EDITOR'S NOTE: Tomorrow is this week's "floating" no-newsletter day - we'll be back Monday, June 22.

•   ArcSpace brings us details of "Snøhetta - World Architecture," opening at the DAC in Copenhagen today, which "gives a unique insight to the talented people, crazy projects, and the alternative thinking" inside the firm's universe.

•   Architects pay tribute to Charles Correa + Olcayto's 2013 interview with the master.

•   Hurst hails the 2015 RIBA National Awards winners that show how "architects are wringing every drop of firmness, commodity and delight out of ultra-tight budgets."

•   Wainwright x 2: "this year's RIBA awards recognize the best - and worst - of British housing" - with "an absence of the flashy cultural projects that usually dominate the gong."

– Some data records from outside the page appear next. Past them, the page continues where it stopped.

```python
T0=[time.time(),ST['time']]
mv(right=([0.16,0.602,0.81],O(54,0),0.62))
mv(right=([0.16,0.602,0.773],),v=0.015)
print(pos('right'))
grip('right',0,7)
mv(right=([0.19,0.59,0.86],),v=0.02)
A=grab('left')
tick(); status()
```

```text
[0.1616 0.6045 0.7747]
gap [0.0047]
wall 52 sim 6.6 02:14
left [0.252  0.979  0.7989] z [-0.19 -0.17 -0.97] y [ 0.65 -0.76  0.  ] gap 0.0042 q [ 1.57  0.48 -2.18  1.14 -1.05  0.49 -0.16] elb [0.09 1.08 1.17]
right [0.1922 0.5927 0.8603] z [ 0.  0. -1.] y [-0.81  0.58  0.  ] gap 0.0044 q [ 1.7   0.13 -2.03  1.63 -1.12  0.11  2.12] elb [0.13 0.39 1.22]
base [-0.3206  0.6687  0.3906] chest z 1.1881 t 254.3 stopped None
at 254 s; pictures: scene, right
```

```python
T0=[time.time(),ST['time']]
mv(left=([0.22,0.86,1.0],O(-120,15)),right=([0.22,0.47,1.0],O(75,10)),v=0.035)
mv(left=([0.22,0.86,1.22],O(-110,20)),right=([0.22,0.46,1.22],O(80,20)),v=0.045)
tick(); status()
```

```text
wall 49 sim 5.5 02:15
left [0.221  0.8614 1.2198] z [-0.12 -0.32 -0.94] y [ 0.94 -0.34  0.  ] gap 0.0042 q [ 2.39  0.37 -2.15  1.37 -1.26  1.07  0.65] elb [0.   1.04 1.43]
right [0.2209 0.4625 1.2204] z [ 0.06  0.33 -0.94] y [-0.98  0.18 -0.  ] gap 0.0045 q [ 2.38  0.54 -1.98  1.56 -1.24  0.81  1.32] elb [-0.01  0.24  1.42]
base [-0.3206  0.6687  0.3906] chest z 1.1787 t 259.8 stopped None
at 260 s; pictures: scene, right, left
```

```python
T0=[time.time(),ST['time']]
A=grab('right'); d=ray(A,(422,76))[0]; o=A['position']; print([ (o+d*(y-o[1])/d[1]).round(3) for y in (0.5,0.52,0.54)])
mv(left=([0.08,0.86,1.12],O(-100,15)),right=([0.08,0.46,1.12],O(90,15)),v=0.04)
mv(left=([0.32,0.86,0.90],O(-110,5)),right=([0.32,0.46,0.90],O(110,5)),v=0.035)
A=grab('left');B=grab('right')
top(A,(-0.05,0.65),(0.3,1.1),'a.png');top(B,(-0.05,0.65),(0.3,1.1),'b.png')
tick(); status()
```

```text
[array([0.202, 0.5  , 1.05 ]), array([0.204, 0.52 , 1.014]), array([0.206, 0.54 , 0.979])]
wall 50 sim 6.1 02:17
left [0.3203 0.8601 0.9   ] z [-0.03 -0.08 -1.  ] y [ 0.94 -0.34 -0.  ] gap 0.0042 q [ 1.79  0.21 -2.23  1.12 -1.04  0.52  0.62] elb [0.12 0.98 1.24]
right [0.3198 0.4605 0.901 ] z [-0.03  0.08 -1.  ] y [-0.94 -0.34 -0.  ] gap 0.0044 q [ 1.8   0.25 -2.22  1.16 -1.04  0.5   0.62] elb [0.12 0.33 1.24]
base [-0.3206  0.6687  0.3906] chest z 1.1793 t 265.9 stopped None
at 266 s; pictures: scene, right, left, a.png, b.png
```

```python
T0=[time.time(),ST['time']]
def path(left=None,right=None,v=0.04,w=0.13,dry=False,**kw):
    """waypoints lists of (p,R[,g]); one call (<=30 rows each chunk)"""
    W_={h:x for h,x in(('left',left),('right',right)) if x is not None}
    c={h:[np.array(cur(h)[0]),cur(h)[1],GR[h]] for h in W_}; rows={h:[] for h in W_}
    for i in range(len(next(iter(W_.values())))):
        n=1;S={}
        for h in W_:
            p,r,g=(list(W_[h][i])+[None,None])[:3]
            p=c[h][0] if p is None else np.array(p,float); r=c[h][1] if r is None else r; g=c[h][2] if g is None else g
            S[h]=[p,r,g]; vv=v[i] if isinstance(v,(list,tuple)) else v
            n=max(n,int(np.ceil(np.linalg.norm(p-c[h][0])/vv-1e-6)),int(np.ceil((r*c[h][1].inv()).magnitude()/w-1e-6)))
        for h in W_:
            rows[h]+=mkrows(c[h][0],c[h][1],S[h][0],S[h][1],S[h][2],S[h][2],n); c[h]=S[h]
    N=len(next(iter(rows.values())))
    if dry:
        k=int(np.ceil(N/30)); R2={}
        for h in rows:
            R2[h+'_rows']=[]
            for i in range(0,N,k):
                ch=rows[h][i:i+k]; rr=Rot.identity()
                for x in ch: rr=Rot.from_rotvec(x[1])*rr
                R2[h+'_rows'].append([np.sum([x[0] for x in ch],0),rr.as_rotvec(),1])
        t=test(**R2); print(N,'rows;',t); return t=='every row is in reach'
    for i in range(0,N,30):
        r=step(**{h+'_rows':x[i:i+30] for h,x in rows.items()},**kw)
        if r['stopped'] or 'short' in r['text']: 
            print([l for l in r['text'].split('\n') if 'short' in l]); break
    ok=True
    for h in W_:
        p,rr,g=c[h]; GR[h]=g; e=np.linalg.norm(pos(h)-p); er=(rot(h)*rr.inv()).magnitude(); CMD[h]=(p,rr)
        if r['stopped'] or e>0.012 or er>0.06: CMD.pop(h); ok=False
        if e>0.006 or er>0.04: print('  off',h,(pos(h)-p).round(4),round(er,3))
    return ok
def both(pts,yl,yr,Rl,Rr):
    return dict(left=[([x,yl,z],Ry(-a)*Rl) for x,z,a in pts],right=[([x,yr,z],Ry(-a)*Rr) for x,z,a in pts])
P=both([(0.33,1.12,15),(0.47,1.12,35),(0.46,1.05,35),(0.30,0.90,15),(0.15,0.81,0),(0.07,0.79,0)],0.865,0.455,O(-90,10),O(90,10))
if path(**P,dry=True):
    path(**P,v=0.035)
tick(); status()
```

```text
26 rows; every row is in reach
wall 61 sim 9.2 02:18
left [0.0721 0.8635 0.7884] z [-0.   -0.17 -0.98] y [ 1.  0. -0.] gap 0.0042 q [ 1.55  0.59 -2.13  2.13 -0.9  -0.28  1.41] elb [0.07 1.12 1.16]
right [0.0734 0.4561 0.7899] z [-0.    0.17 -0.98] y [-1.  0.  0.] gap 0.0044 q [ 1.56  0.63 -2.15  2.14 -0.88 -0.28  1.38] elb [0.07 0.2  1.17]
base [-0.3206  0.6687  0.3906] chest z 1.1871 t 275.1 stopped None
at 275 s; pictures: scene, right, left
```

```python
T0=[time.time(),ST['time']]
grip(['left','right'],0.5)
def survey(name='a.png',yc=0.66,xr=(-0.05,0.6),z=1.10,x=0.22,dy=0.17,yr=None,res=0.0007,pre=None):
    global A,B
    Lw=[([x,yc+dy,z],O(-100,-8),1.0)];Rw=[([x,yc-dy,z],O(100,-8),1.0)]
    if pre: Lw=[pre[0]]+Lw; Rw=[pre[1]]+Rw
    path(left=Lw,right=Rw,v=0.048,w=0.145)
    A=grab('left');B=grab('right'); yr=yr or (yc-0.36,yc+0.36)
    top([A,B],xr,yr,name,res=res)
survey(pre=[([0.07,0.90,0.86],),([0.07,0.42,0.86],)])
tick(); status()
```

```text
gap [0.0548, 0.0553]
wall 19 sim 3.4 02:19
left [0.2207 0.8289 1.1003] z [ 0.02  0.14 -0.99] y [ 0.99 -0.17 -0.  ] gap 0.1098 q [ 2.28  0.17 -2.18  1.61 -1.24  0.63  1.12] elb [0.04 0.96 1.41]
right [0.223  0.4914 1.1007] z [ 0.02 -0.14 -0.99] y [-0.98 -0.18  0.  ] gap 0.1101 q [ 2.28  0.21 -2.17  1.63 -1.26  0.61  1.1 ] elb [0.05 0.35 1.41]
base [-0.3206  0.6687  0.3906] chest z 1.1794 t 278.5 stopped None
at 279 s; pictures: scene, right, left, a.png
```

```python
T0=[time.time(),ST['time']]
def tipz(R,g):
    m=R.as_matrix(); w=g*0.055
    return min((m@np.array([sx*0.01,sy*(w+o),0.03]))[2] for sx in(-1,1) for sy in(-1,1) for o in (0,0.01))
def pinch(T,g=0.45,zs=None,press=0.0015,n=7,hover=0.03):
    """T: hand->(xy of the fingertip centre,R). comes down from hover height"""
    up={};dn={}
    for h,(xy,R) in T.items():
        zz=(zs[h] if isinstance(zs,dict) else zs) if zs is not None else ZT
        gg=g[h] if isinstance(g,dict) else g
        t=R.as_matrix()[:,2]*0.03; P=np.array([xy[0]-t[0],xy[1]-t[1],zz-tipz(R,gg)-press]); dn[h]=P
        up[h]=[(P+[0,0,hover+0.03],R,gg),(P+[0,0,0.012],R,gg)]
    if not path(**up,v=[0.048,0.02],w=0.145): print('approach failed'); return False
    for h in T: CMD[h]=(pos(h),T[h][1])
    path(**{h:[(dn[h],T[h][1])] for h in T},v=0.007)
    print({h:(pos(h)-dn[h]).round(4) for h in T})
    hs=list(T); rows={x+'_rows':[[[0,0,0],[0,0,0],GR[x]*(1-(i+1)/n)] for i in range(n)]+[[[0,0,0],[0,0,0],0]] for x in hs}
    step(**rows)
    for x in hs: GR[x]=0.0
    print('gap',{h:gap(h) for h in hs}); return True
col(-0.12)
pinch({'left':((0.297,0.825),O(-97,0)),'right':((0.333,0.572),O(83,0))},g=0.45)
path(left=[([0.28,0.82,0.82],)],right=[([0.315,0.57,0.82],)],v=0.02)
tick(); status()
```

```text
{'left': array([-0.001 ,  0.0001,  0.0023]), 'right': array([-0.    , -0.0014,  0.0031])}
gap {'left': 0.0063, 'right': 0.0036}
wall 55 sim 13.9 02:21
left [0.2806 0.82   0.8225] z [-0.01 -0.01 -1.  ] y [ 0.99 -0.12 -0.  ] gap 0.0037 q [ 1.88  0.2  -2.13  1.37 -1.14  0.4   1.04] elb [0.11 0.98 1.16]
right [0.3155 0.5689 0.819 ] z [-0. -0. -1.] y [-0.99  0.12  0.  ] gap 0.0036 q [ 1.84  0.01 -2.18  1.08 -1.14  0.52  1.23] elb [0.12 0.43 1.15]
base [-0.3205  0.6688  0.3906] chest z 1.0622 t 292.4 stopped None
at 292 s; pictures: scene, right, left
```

•   He offers a terrific where-are-they-now by tracking down Serpentine pavilions: "what happens to these starchitect baubles after their summer in the sun?" (with fab photos of many in their then and now states).

•   Bridger delves into a Baugruppen project in Berlin, an architect-led co-housing development: the "revolution to-be in housing is not perfect, though, at the very least, it certainly promises something different."

•   Anderton checks out UCLA's BIHOME: "Can LA solve its affordable housing crisis with portable plastic outdoor homes where we live alongside lizards?" (we're game!).

•   McGuirk cheers the "rise in commonly owned spaces and services," and efforts "to reclaim the city for the public good. But how can it be upscaled from local garden projects? In theory, at least, the commons is full of radical potential."

•   King gives two thumbs-ups to San Francisco's new Boys & Girls Club "that makes everything around it better, including the lives of children who otherwise might have few options. The quality of the design, its understated strength and hints of youthful spirit - that's the icing on the cake."

•   Eyefuls of a gaggle of cabins at a Swiss campground offer the bare basics "along with a hefty dollop of architectural panache."

•   Rogers and Smithson pen "an impassioned open letter to all architects" in a last-ditch attempt to save Robin Hood Gardens.

•   A new report offers evidence of the lower cost of timber-built commercial buildings.

•   Eye candy for the day x 2: a new Chinese history museum with an "anti-gravity feel."

•   Babina's "Archidirector": 27 imaginary movie director-designed homes (too bad some aren't real!).

•   Call for entries: EOI for Tintagel Castle: Bridge Design Competition for a structurally-daring cliff-top footbridge in Cornwall.

•   Weekend diversions:

•   Calatrava takes over three blocks of Park Avenue with seven blade-like sculptures (and they're not all white!).

•   Dunlap delves into what the Summer Solstice on Sunday will bring to Grimshaw/Carpenter's Fulton Center in Lower Manhattan: "Druids, take note" (though the weather gods may not be on their side).

•   WAF London showcases a selection of the WAF 2015 shortlisted projects in "a magnetically suspended gallery" designed Populous.

•   Heathcote hails Hatherley's "Landscapes of Communism: A History Through Buildings": it is "hugely ambitious. But he also treads too carefully in his critiques."